DHABir dizi toplantıya katılmak üzere Mersin'e gelen BDP Genel Başkanı Selahattin Demirtaş, merkez Akdeniz İlçe Belediyesi'ni ziyaret etti. Belediye Başkanı BDP'li Fazıl Türk tarafından karşılanan Selahattin Demirtaş burada partililerle bir süre basına kapalı olarak toplantı yaptı. Toplantı çıkışı gazetecilerin Gezi Parkı olayları sırasında Kabataş'ta eylemcilerin saldırısına uğradığı, tacize uğrayarak dayak yediği iddia edilen başörtülü Zehra Develioğlu'nun ortaya çıkan yeni görüntüleriyle ilgili sorusunu yanıtlayan Demirtaş, şu değerlendirmeyi yaptı; "Şimdi biliyorsunuz o dönem bizzat Başbakan'ın ağzından böylesi bir olayın varlığı duyuruldu ve birkaç gün içerisinde de görüntülerin kamuoyu ile paylaşılacağı söylendi. Şimdi aradan bunca zaman geçmesine rağmen Başbakan veya AKP cenahından bu duruma ilişkin hiç bir görüntü yayınlanmadığı gibi durumun tersi olduğuna dair görüntüler ortaya çıktı. Bu tabi ki söz konusu olan bir hanımefendi bir kadın dolayısıyla üzerinde çok spekülasyon yapmak istemiyoruz. Ama AKP'nin bu tür olaylarda sicilinin temiz olmadığı artık bilinen bir durum. Ben görüntülerdeki kadınlar ilgili şahsiyeti kişiliğine veya durumuyla ilgili çok yorum yapmak istemiyorum. Ama burada AKP'nin ne kadar kirli oynadığını ne kadar manipülatif yaklaşım içerisinde olduğunu da görmek gerekir. Bir kadın kimliği üzerinden bunların yapılmış olması da ayrıca çok çirkin olmuştur."

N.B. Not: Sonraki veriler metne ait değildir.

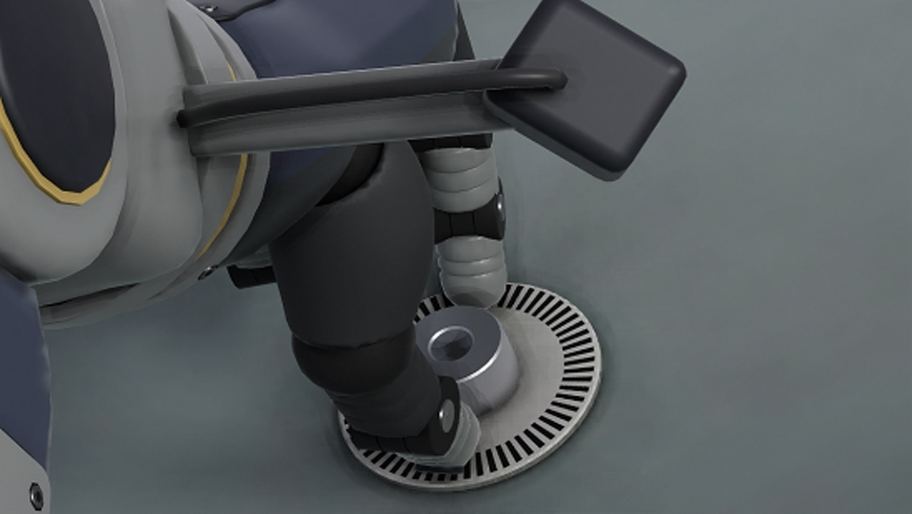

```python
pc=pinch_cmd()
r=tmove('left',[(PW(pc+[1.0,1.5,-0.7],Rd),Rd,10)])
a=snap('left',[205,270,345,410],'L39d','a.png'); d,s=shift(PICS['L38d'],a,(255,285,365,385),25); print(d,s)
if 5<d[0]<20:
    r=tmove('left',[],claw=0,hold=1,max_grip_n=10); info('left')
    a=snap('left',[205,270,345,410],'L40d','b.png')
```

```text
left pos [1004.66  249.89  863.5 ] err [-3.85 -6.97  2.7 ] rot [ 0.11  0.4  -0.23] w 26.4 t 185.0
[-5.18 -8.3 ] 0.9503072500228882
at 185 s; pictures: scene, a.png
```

BDP Genel Başkanı Selahattin Demirtaş, partisinin Akdeniz İlçe teşkilatında bir konuşma yaptı. Demirtaş, Abdullah Öcalan'ın 15 yıldır İmralı'da tutsak olarak tutulduğunu ve bunu kınadığını söyledi.
Öcalan'ın 15 yıl önce aralarında uluslararası büyük devletlerin de bulunduğu bir komplo ile kaçırılarak Türkiye'ye teslim edildiğini belirten Demirtaş, şunları söyledi: "Türkiye'nin haberi bile olmadan, o dönem Türk hükümetinin bilgisi dahi olmadan, tarihe kara bir leke düşecek şekilde planlandı. 15 Şubat 1999'da Öcalan hukuk dışı bir şekilde kaçırılarak Türkiye'ye getirip teslim edildi. Buradan, Mersin'de bir kez daha kınıyoruz. Dönemin Başbakanı, Öcalan'ı neden Türkiye'ye teslim edildiğini bilmediklerini, açık bir şekilde itiraf etmişti. Sayın Öcalan'da, Kürt halkı da bu hukuk dışı komplonun neden yapıldığını çok iyi biliyor. Onu Kenya'nın başkenti Nairobi'den hukuk dışı, yasa dışı bir şekilde kaçıranlar bizim tarihimizi bildikleri için, bizi birleştirecek kişinin o olduğunu bildikleri için önce başı ezip, kafayı koparıp gövdeyi paramparça, darmadağın etmek istediler. İşte bize yapılmak istenen buydu. Komplonun birinci amacı buydu. 2'ncisi Başkan Apo kaçırılıp Türkiye'ye teslim edildiğinde, Kürtler ve Türkler birbirini boğazlayacaklar. Sokaklarda meydanlarda, şehirlerde, köylerde Kürt-Türk çatışması çıkacak. Bu etnik çatışma büyük bir katliama, bir soykırıma dönüşecek. Türkiye bir daha asla başını doğrultamayacağı bir şekilde kan gölüne dönecek paramparça olacak. Onu kaçıranlar bunu da hesaplayıp komployu yaptılar. O dönem Türk hükümeti kucağında bir anda bir ateş topu buldu. Aslında bu tehlikeyi, bu komployu bu tuzakları ilk sezen ve anlayan Abdullah Öcalan'ın kendisiydi. Kaçırıldığı ilk dakikadan itibaren bu tehlikelere dikkat çekti. Mesele ben değilim dedi. Benim şahsımda hem Kürtleri katliamdan geçirecekler, hem de Türklerle Kürtleri savaştırıp, Türkiye'de kendi egemenliklerini ilelebet kuracaklardı."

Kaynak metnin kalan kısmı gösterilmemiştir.